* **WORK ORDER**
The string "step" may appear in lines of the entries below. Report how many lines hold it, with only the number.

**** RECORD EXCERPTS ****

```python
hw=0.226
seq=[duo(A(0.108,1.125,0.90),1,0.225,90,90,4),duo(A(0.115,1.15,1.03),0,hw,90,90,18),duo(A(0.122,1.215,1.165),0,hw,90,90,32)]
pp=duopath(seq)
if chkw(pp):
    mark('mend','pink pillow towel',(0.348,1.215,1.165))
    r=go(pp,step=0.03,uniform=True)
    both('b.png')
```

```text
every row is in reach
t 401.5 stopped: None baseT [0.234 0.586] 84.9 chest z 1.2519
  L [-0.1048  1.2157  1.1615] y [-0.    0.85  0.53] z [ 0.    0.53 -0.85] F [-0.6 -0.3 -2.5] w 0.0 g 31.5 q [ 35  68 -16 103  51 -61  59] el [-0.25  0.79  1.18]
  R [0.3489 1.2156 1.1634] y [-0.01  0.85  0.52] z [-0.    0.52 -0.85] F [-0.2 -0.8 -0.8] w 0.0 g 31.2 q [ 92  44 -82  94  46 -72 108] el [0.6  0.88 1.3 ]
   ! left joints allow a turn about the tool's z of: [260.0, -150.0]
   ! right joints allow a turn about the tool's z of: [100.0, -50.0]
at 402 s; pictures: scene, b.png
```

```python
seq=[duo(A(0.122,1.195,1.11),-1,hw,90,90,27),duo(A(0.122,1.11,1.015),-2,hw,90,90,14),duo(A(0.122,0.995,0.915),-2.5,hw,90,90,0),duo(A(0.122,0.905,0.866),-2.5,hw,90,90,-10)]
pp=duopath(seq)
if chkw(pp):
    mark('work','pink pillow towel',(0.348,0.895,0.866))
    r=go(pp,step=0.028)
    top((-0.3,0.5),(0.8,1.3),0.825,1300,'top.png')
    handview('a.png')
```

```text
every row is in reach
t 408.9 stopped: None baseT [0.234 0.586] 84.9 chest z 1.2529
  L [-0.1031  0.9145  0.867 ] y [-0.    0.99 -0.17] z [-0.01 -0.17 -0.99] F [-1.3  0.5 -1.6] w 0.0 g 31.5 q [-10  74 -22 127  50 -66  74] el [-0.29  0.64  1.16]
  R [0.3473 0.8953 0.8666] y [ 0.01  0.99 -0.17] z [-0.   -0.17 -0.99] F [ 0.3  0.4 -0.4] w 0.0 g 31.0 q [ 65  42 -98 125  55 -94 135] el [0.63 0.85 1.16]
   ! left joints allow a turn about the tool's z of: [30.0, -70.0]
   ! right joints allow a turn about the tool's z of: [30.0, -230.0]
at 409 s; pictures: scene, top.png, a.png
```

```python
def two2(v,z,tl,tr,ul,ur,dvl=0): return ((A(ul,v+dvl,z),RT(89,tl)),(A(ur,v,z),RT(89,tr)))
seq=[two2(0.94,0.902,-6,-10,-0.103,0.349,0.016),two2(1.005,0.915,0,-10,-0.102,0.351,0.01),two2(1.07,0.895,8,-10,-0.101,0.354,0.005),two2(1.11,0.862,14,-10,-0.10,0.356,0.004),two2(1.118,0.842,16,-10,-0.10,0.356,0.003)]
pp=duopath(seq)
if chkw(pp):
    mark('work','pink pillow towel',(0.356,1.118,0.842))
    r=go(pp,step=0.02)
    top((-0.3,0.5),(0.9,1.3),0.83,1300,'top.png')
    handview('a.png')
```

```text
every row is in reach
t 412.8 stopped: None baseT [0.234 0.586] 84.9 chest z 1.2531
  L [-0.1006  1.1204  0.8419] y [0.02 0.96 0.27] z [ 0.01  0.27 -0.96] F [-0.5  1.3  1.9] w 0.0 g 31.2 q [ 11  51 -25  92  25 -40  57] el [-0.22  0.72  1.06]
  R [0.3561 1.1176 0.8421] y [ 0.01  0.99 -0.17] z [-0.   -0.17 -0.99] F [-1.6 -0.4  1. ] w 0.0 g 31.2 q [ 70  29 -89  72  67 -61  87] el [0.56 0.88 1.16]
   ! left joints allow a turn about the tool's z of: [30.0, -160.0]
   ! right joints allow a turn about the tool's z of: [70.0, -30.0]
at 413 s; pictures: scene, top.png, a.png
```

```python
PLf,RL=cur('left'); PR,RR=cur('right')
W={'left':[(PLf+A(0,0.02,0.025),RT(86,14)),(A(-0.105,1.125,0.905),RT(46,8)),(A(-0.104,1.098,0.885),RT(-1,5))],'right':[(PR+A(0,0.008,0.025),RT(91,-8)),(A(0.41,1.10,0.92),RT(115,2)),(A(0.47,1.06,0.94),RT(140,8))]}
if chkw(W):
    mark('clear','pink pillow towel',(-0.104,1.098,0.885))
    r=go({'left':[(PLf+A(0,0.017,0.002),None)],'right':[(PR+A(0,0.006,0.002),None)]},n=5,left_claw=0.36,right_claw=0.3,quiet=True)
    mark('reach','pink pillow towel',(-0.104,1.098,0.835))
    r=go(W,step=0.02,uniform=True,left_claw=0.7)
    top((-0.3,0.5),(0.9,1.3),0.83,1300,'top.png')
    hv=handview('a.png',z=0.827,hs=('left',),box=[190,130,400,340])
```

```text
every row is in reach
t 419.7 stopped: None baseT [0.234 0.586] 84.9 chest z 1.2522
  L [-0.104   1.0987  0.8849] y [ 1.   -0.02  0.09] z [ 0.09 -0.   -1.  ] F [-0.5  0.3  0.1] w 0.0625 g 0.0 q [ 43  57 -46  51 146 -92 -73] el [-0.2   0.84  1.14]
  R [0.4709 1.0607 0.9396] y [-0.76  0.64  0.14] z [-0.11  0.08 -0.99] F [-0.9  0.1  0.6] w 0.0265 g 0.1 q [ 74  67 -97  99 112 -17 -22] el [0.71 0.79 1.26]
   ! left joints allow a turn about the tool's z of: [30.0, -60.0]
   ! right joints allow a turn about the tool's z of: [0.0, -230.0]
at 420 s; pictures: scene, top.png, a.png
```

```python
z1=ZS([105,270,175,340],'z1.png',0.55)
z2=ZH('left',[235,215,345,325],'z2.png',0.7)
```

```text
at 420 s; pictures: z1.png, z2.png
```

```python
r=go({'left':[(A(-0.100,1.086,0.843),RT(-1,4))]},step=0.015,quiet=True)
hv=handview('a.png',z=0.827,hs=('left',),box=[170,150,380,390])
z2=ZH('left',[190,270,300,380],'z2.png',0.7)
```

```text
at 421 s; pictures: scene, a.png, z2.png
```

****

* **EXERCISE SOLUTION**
5